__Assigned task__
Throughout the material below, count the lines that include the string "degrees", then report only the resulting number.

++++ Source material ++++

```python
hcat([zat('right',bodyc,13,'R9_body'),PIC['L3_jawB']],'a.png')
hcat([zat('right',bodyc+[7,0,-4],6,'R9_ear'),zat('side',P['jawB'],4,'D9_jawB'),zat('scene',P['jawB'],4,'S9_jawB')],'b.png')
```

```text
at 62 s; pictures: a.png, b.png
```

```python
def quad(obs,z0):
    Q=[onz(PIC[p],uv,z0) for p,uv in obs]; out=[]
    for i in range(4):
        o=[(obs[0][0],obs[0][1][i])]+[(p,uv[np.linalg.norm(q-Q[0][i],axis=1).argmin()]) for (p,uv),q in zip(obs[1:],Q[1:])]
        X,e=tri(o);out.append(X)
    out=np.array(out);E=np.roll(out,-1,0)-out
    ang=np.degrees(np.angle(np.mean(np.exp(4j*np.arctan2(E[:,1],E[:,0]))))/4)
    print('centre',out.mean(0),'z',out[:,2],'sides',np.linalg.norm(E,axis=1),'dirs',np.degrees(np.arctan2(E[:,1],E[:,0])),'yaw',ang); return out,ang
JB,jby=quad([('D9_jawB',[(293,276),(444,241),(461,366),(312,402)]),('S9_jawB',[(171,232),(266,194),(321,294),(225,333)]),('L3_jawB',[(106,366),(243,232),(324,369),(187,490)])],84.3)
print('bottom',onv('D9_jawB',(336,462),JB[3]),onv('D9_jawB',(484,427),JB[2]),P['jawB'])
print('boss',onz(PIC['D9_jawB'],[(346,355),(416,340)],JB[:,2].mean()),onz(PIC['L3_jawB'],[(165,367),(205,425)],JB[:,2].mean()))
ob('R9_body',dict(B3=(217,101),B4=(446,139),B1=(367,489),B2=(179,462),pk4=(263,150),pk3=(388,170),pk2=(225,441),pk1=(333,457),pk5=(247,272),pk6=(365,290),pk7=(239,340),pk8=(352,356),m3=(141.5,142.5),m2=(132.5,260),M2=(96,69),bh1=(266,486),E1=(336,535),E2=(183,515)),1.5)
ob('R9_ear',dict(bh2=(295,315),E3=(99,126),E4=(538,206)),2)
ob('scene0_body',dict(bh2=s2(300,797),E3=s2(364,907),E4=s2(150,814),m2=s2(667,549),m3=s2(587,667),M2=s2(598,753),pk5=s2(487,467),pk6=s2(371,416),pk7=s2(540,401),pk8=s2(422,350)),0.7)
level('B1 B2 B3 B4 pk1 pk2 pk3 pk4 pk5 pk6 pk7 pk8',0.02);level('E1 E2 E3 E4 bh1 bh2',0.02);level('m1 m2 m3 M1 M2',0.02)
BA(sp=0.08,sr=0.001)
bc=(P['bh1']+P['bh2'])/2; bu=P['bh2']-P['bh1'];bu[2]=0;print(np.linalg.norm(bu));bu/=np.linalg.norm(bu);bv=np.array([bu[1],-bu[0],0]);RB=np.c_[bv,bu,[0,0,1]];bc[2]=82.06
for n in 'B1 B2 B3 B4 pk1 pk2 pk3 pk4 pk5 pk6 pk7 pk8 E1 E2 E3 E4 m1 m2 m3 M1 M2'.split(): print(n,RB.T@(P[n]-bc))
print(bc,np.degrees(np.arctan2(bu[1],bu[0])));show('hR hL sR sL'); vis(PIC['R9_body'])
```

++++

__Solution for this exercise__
3